A Separação (Jodaeiye Nader az Simin) - 2011. Escrito, dirigido e produzido por Asghar Farhadi. Direção de Fotografia de Mahmoud Kalari. Música Original de Sattar Oraki. Asghar Farhadi / Irã.


Sempre defendi que na análise de um filme, ou de qualquer outra obra de arte, é preciso contextualizar, é necessário desvendar as condições nas quais ele foi produzido e de que forma ele interage com tais condições; é natural que não seja possível explorar com profundidade todos os vieses deste contexto em uma resenha crítica, no entanto eles são necessários para que a compreensão da obra analisada não seja em nenhum momento prejudicada.

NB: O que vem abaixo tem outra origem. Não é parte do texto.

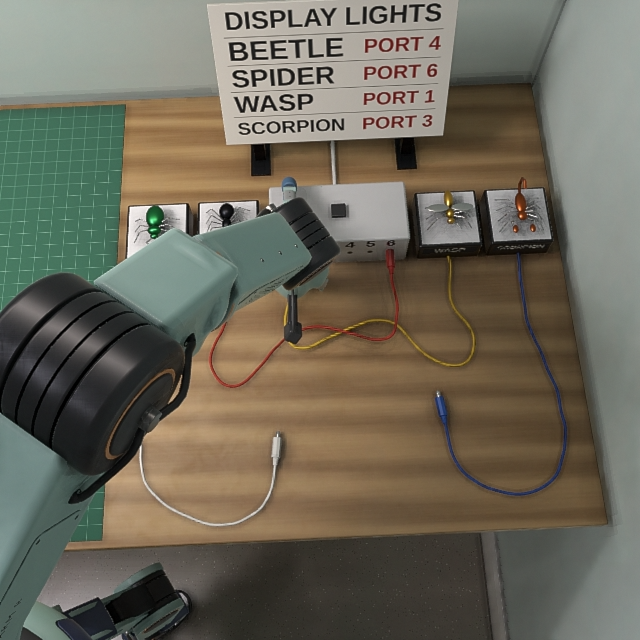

Quando analisamos um filme nacional, ou até mesmo o de alguns outros países do ocidente, alguns pontos contextuais podem ser subtraídos do texto uma vez que nós já conhecemos o contexto pela nossa própria vivência, por outro lado, quando se trata de um filme produzido em um país de contexto cultural diferente do nosso, tais pontos não devem ser omitidos.

Embora A Separação (2011) não seja um filme abertamente político, ele reflete claramente em seu roteiro a atual situação política e social do Irã, país no qual ele foi realizado. O longa estreou em janeiro do ano passado no Festival de Berlin, onde foi premiado com o Urso de Ouro, o prêmio máximo do festival e dois Ursos de Prata, um pelo desempenho do elenco masculino (Peyman Moadi, Babak Karimi e Ali Asghar), outro pelo elenco feminino (Sareh Bayat e Sarina Farhadi). Coincidência ou não, nesta mesma edição do festival, uma das cadeiras do juri estava vazia, era aquela que tinha sido reserva para o cineasta, também iraniano, Jafar Panahi, ele não compareceu pois tinha sido preso e proibido de filmar pelo regime ditatorial de Mahmoud Ahmadinejad, a cadeira estava vazia em sinal de protesto...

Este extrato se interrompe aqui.